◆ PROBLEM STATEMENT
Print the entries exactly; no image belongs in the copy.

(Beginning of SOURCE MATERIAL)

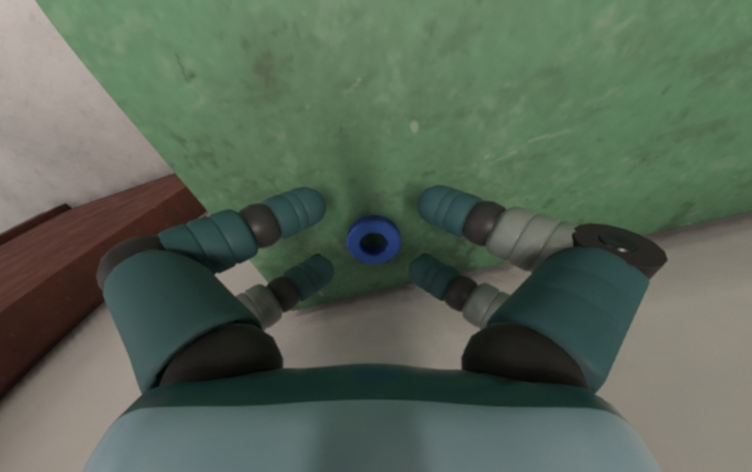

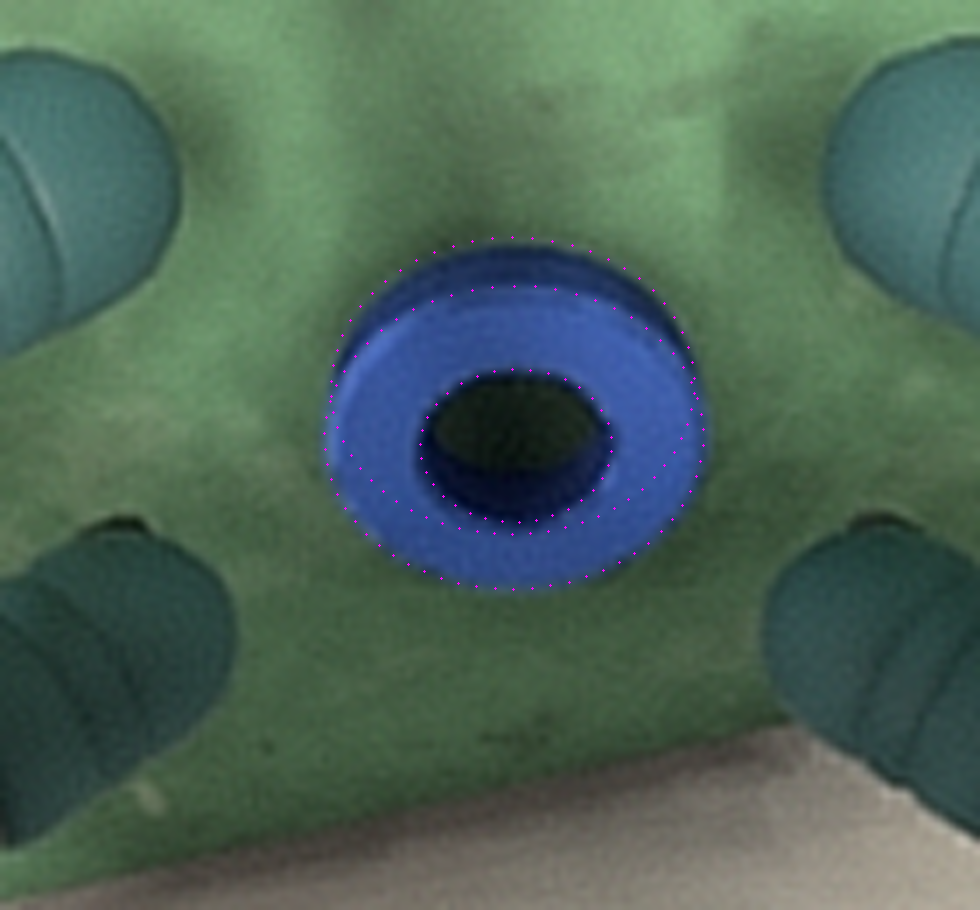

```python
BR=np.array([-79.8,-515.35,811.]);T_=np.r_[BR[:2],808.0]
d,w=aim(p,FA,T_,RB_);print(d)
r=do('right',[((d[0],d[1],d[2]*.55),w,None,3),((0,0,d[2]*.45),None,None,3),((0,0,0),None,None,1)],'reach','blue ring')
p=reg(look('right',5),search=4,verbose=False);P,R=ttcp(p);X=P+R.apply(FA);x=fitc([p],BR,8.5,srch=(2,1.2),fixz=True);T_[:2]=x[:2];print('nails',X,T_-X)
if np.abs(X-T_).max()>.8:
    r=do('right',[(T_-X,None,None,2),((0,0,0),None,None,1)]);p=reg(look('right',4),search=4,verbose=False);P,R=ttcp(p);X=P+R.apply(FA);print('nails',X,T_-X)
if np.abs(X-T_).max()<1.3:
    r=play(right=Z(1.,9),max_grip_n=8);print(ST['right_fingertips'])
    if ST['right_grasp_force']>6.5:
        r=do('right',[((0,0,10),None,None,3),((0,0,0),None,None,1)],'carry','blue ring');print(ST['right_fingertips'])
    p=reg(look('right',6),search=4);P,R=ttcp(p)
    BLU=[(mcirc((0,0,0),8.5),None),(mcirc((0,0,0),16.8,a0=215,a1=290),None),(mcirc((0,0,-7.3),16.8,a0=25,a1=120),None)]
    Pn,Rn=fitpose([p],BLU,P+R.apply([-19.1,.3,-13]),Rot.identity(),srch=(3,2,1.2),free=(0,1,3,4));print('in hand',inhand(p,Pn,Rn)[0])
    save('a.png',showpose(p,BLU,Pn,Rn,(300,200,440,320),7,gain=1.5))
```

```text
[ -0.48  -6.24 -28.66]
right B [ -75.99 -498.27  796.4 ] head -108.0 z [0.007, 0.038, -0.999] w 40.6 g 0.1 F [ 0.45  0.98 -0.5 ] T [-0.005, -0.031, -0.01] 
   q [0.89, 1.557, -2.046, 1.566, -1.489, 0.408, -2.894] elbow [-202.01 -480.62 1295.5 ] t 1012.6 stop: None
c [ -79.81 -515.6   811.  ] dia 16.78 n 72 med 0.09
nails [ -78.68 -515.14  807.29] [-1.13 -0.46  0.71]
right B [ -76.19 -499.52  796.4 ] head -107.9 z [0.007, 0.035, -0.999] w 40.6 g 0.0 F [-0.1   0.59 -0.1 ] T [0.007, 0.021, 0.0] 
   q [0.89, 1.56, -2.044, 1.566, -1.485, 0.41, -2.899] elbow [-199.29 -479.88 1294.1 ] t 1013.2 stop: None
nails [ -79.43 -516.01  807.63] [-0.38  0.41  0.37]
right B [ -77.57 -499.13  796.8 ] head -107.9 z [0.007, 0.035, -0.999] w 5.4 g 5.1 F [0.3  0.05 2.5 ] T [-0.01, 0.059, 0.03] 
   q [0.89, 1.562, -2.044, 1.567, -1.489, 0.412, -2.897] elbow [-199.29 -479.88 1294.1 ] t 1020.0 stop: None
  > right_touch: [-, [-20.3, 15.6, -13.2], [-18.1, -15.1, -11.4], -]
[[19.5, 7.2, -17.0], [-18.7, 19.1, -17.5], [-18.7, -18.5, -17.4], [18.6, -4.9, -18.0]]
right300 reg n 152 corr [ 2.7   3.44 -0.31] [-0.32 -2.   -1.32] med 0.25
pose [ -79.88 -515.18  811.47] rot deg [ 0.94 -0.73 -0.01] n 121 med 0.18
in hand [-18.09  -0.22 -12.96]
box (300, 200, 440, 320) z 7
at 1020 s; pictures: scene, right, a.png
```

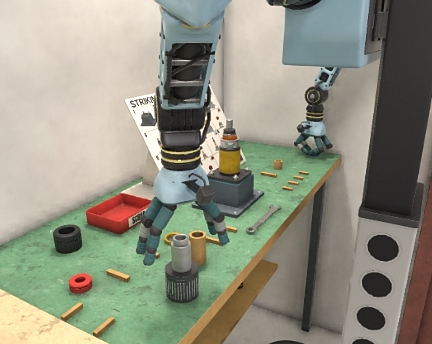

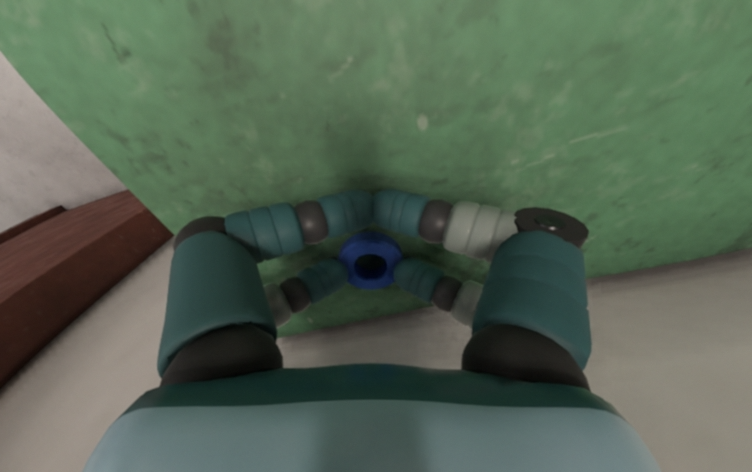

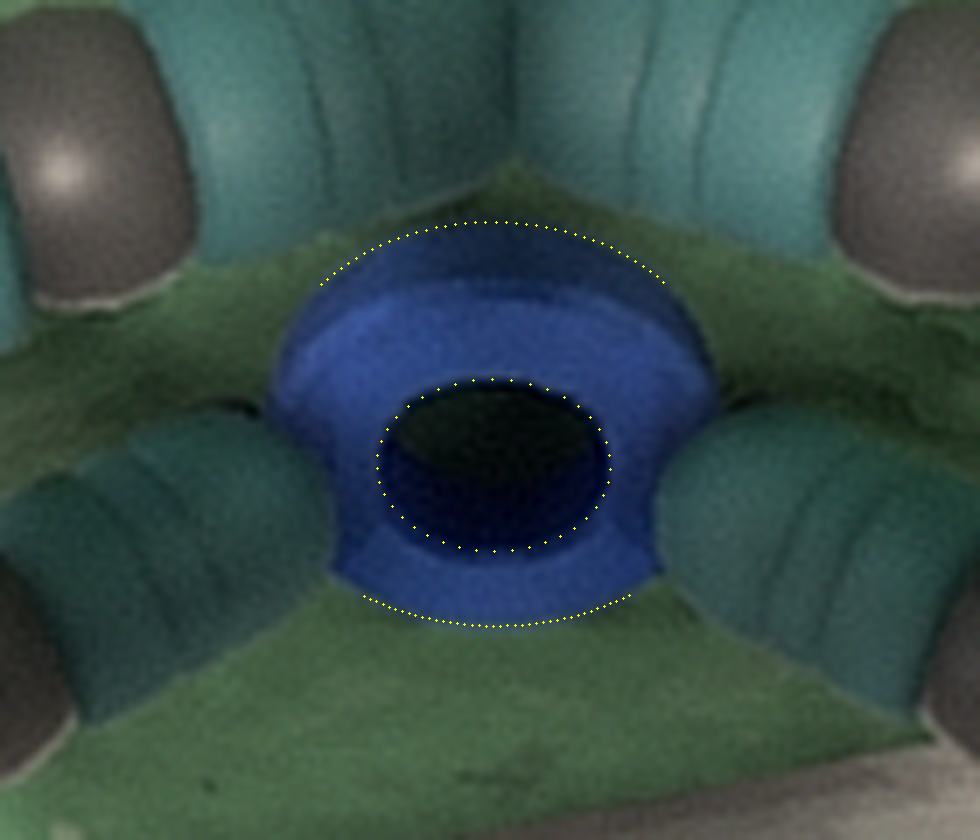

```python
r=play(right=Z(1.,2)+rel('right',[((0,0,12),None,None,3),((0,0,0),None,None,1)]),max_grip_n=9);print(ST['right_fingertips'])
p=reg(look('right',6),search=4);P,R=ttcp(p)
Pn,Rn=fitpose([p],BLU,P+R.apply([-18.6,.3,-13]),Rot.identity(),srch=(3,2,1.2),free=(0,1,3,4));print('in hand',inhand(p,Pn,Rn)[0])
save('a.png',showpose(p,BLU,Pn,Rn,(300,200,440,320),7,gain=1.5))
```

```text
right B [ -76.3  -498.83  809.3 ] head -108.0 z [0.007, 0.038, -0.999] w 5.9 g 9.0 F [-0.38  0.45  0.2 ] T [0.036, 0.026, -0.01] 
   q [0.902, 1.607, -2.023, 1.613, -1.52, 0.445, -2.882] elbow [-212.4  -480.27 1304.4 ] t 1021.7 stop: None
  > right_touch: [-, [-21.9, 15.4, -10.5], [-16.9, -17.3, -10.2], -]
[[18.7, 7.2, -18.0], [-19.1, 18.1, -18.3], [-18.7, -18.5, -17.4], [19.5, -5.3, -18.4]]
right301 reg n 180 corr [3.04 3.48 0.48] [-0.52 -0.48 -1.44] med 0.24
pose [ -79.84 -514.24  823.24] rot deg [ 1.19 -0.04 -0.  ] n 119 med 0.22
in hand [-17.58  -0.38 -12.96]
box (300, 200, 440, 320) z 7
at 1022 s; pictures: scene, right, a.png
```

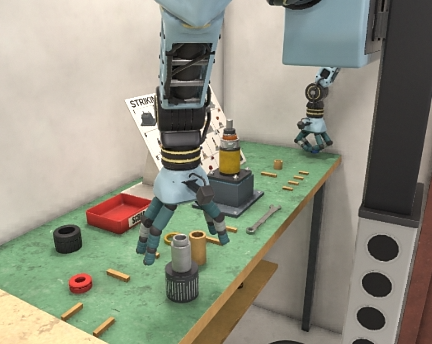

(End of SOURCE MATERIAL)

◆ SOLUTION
```python
BR=np.array([-79.8,-515.35,811.]);T_=np.r_[BR[:2],808.0]
d,w=aim(p,FA,T_,RB_);print(d)
r=do('right',[((d[0],d[1],d[2]*.55),w,None,3),((0,0,d[2]*.45),None,None,3),((0,0,0),None,None,1)],'reach','blue ring')
p=reg(look('right',5),search=4,verbose=False);P,R=ttcp(p);X=P+R.apply(FA);x=fitc([p],BR,8.5,srch=(2,1.2),fixz=True);T_[:2]=x[:2];print('nails',X,T_-X)
if np.abs(X-T_).max()>.8:
    r=do('right',[(T_-X,None,None,2),((0,0,0),None,None,1)]);p=reg(look('right',4),search=4,verbose=False);P,R=ttcp(p);X=P+R.apply(FA);print('nails',X,T_-X)
if np.abs(X-T_).max()<1.3:
    r=play(right=Z(1.,9),max_grip_n=8);print(ST['right_fingertips'])
    if ST['right_grasp_force']>6.5:
        r=do('right',[((0,0,10),None,None,3),((0,0,0),None,None,1)],'carry','blue ring');print(ST['right_fingertips'])
    p=reg(look('right',6),search=4);P,R=ttcp(p)
    BLU=[(mcirc((0,0,0),8.5),None),(mcirc((0,0,0),16.8,a0=215,a1=290),None),(mcirc((0,0,-7.3),16.8,a0=25,a1=120),None)]
    Pn,Rn=fitpose([p],BLU,P+R.apply([-19.1,.3,-13]),Rot.identity(),srch=(3,2,1.2),free=(0,1,3,4));print('in hand',inhand(p,Pn,Rn)[0])
    save('a.png',showpose(p,BLU,Pn,Rn,(300,200,440,320),7,gain=1.5))
```

```text
[ -0.48  -6.24 -28.66]
right B [ -75.99 -498.27  796.4 ] head -108.0 z [0.007, 0.038, -0.999] w 40.6 g 0.1 F [ 0.45  0.98 -0.5 ] T [-0.005, -0.031, -0.01] 
   q [0.89, 1.557, -2.046, 1.566, -1.489, 0.408, -2.894] elbow [-202.01 -480.62 1295.5 ] t 1012.6 stop: None
c [ -79.81 -515.6   811.  ] dia 16.78 n 72 med 0.09
nails [ -78.68 -515.14  807.29] [-1.13 -0.46  0.71]
right B [ -76.19 -499.52  796.4 ] head -107.9 z [0.007, 0.035, -0.999] w 40.6 g 0.0 F [-0.1   0.59 -0.1 ] T [0.007, 0.021, 0.0] 
   q [0.89, 1.56, -2.044, 1.566, -1.485, 0.41, -2.899] elbow [-199.29 -479.88 1294.1 ] t 1013.2 stop: None
nails [ -79.43 -516.01  807.63] [-0.38  0.41  0.37]
right B [ -77.57 -499.13  796.8 ] head -107.9 z [0.007, 0.035, -0.999] w 5.4 g 5.1 F [0.3  0.05 2.5 ] T [-0.01, 0.059, 0.03] 
   q [0.89, 1.562, -2.044, 1.567, -1.489, 0.412, -2.897] elbow [-199.29 -479.88 1294.1 ] t 1020.0 stop: None
  > right_touch: [-, [-20.3, 15.6, -13.2], [-18.1, -15.1, -11.4], -]
[[19.5, 7.2, -17.0], [-18.7, 19.1, -17.5], [-18.7, -18.5, -17.4], [18.6, -4.9, -18.0]]
right300 reg n 152 corr [ 2.7   3.44 -0.31] [-0.32 -2.   -1.32] med 0.25
pose [ -79.88 -515.18  811.47] rot deg [ 0.94 -0.73 -0.01] n 121 med 0.18
in hand [-18.09  -0.22 -12.96]
box (300, 200, 440, 320) z 7
at 1020 s; pictures: scene, right, a.png
```




```python
r=play(right=Z(1.,2)+rel('right',[((0,0,12),None,None,3),((0,0,0),None,None,1)]),max_grip_n=9);print(ST['right_fingertips'])
p=reg(look('right',6),search=4);P,R=ttcp(p)
Pn,Rn=fitpose([p],BLU,P+R.apply([-18.6,.3,-13]),Rot.identity(),srch=(3,2,1.2),free=(0,1,3,4));print('in hand',inhand(p,Pn,Rn)[0])
save('a.png',showpose(p,BLU,Pn,Rn,(300,200,440,320),7,gain=1.5))
```

```text
right B [ -76.3  -498.83  809.3 ] head -108.0 z [0.007, 0.038, -0.999] w 5.9 g 9.0 F [-0.38  0.45  0.2 ] T [0.036, 0.026, -0.01] 
   q [0.902, 1.607, -2.023, 1.613, -1.52, 0.445, -2.882] elbow [-212.4  -480.27 1304.4 ] t 1021.7 stop: None
  > right_touch: [-, [-21.9, 15.4, -10.5], [-16.9, -17.3, -10.2], -]
[[18.7, 7.2, -18.0], [-19.1, 18.1, -18.3], [-18.7, -18.5, -17.4], [19.5, -5.3, -18.4]]
right301 reg n 180 corr [3.04 3.48 0.48] [-0.52 -0.48 -1.44] med 0.24
pose [ -79.84 -514.24  823.24] rot deg [ 1.19 -0.04 -0.  ] n 119 med 0.22
in hand [-17.58  -0.38 -12.96]
box (300, 200, 440, 320) z 7
at 1022 s; pictures: scene, right, a.png
```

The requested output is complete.